AN AMERICAN JOKE EXPLAINED.
We don't understand American institutions—that's a fact. We don't understand the American Press; which is one of the greatest of those institutions. Deficient in the sense of irony, we take the playful abandonment—the jocose mystification—of the American newspapers as simple statement. Hence multitudes of dull worthy people among us will receive the New York Tribune's account of the reception of the runaway convict, Mitchell, at New York as a prosaic and authentic narrative of that event. Had Greenacre, by some chance, escaped the gallows, they will be inclined to think, he too would have been hailed with enthusiasm and acclamation, as an accession to the worth and manhood of American citizenship. For Mitchell resembled the other chiefly in the circumstance of not having been hanged. He was no mere political non-conformist and unsuccessful opponent of the existing order of things, vulgarly and technically termed a rebel. He was a traitor in the vilest sense of the word: a malignant hater of the Queen and the country: the sort of traitor that mediæval justice contemplated when it sentenced the criminal so called to be hanged, drawn, and quartered.
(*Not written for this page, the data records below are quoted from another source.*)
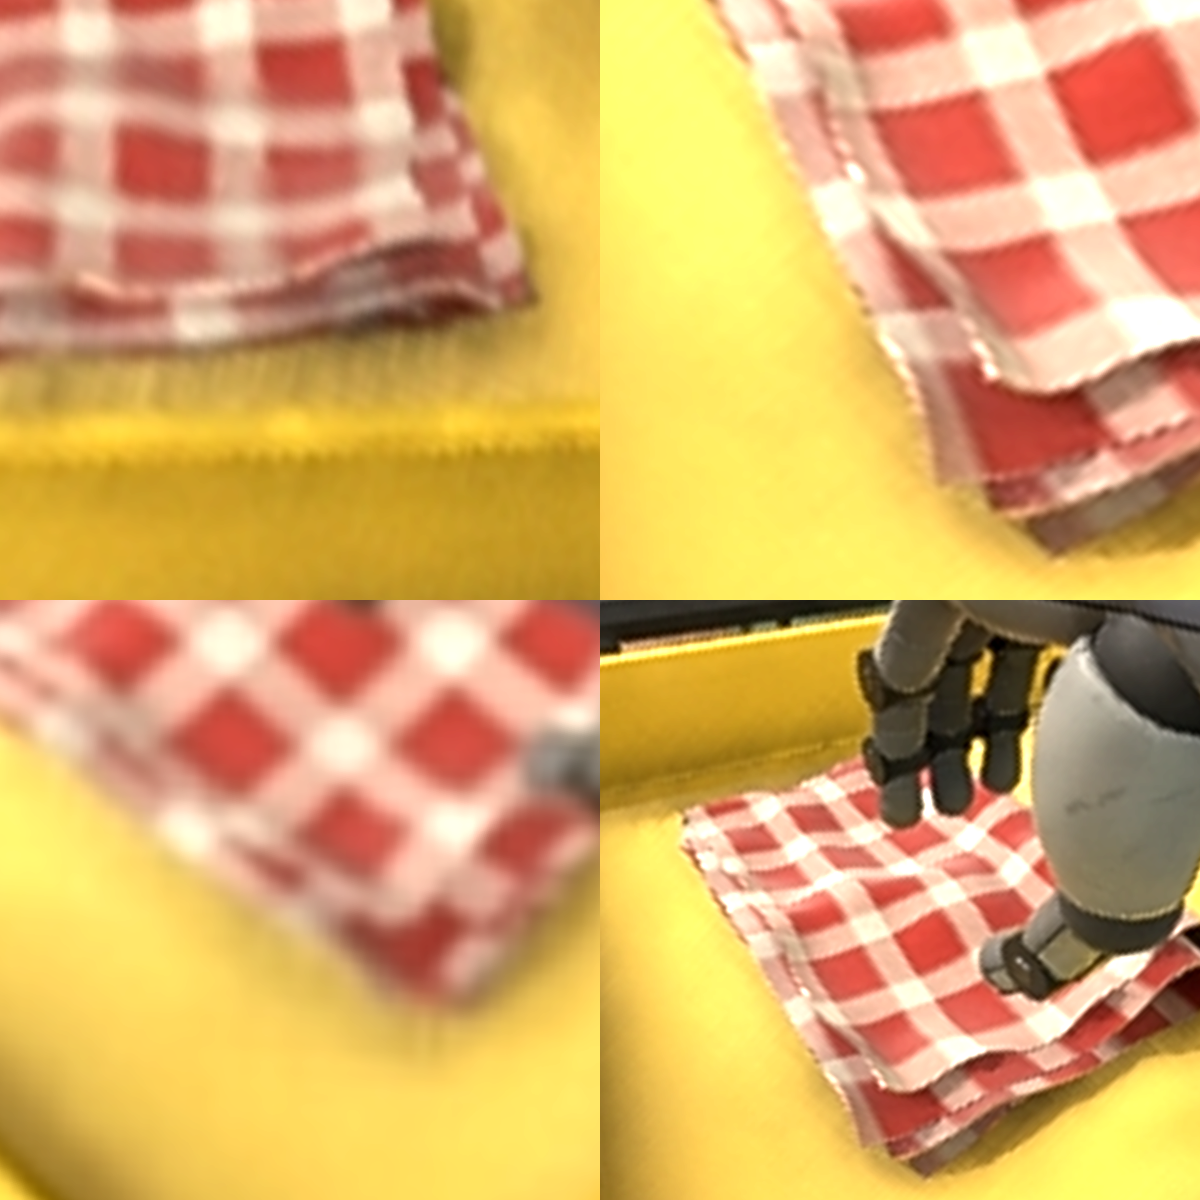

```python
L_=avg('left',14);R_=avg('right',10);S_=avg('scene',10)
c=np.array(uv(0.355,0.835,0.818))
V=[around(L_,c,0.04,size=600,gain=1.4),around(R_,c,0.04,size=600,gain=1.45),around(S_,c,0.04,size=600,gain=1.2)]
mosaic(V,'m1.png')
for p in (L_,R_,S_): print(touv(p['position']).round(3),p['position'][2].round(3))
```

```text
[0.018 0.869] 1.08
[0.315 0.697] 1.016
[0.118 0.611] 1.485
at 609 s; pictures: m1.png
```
He was a sanguinary cruel caitiff; a dogged miscreant who not only preached pike massacres, but yelled and raved for sulphuric acid, which he would have had rascals to squirt into soldiers' eyes. Those, therefore, who are not up to American drollery will naturally be scandalised by the seemingly sympathetic description, given by the New York Tribune, of the advent of such a fellow amongst the freest and most enlightened people on earth. Says our facetious contemporary:—
"As the Prometheus came up the river, she was boarded by Messrs. Meagher and William Mitchell, the brother of the patriot. The meeting between these friends in sorrow and persecution was affecting in the extreme. Tears of joy were shed on both sides."
Tears which scalded the cheeks down which they flowed; being vitriolic. Without this comment—which would have spoiled the gravity of the burlesque—the Tribune proceeds:
"On nearing the wharf, the news of Mr. Mitchell's arrival spread like wildfire, and ships and piers were literally swarming with the immense throng who crowded to give him a freeman's welcome."
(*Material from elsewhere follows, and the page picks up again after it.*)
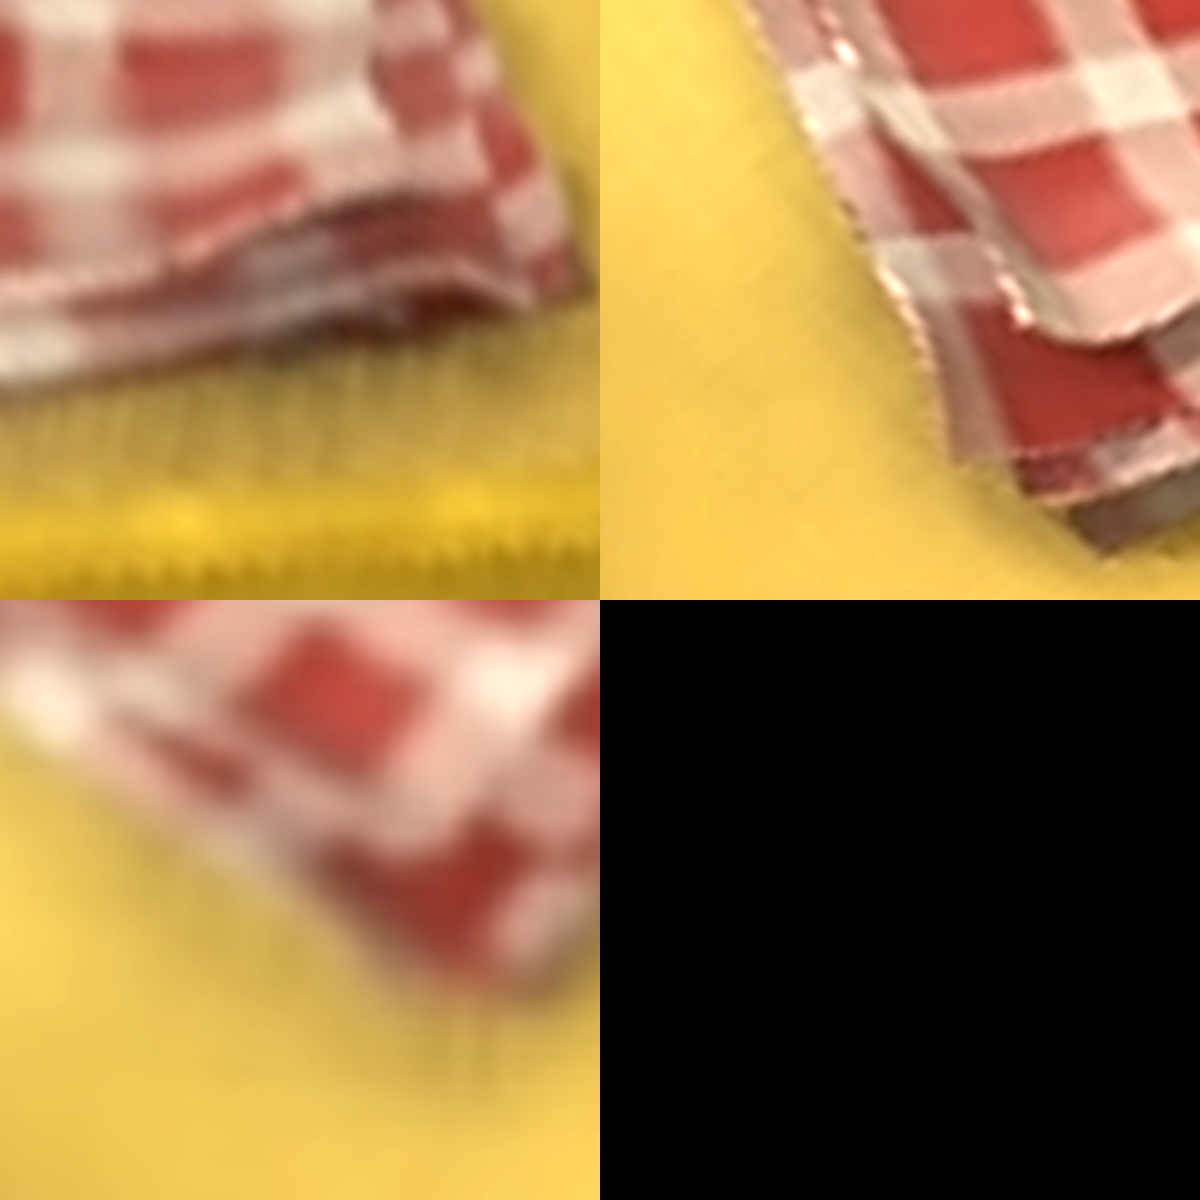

No doubt this is the naked truth. There are, unfortunately, a great many scoundrels and ruffians in New York who have an ardent admiration for a fellow scoundrel and ruffian. It is unnecessary that a New York journal should explain that these vagabonds are not Americans. But that explanation is requisite for our stolid readers, whom we will presently tell who the wretches really were. An individual of the noble and generous American nation would as soon think of hugging a rattle-snake or a copper-head, as of taking to his bosom the venomous and vitriol-squirting Mitchell.
As Mr. Mitchell and his companions proceeded to their destination—which, notwithstanding the impulsive nature of American moral feeling, was not the nearest pump—he experienced various honours, which the waggish reporter of his triumph enumerates with whimsical exaggeration—particularising "roar of artillery," "dense mass of human beings," the carriages that bore them, being "followed by the throng," his way resembling "the march of a conqueror"—not by any means such a march as that of a man who is drummed out of his regiment. His friends, the funny journalist avers, "were almost ready to take him from the vehicle, and carry him upon their shoulders," and he was "surrounded by a large number of the citizen-soldiery and Nanchan's band." Among these troops were the "Irish Rifles," whose weapon, of course, is the vitriol squirt—the "Mitchell Guard," the "Meagher Grenadiers," with "Cabbage Garden," probably, emblazoned on their colours; and sundry other regiments and guards, which—it was superfluous to inform the New Yorkers—were ragged and—black.
Here lies the point of the whole joke. Misled by a parcel of Uncle-Tom-foolery, we are apt to regard the coloured population of the States as an oppressed race. They are, indeed, shunned and disliked; but that is entirely by reason of their incorrigible villainy. They won't work, but they will squat on an estate, and if compelled to clear off and make room for industrious whites, they shoot the owner of the property from behind a hedge. Rescued from starvation consequent on their unthrift and laziness, they turn and curse the benefactor who feeds them. Such were they who shouted welcome to Mitchell; and only think how secure a people must feel in their republican liberty to permit a mob of savages to indulge in such a demonstration! This base and brutal multitude did not contain one American citizen. Their bands are stated to have played Irish melodies, "Star Spangled Banner," "Yankee Doodle," and other national airs. No, no. The ragamuffins hated the stars as well as the stripes too much; and they no more played "Yankee Doodle" than Mitchell sang "Rule Britannia." Their music may have included Irish melodies; but their other national airs were limited to the class comprising "Lucy Neal" and "Ole Dan Tucker." They were an assemblage of odious, miserable, ugly, degraded brutes, connecting links between mankind and the monkey. There was not a single Anglo-Saxon in the whole lot. In short, they were all—Niggers.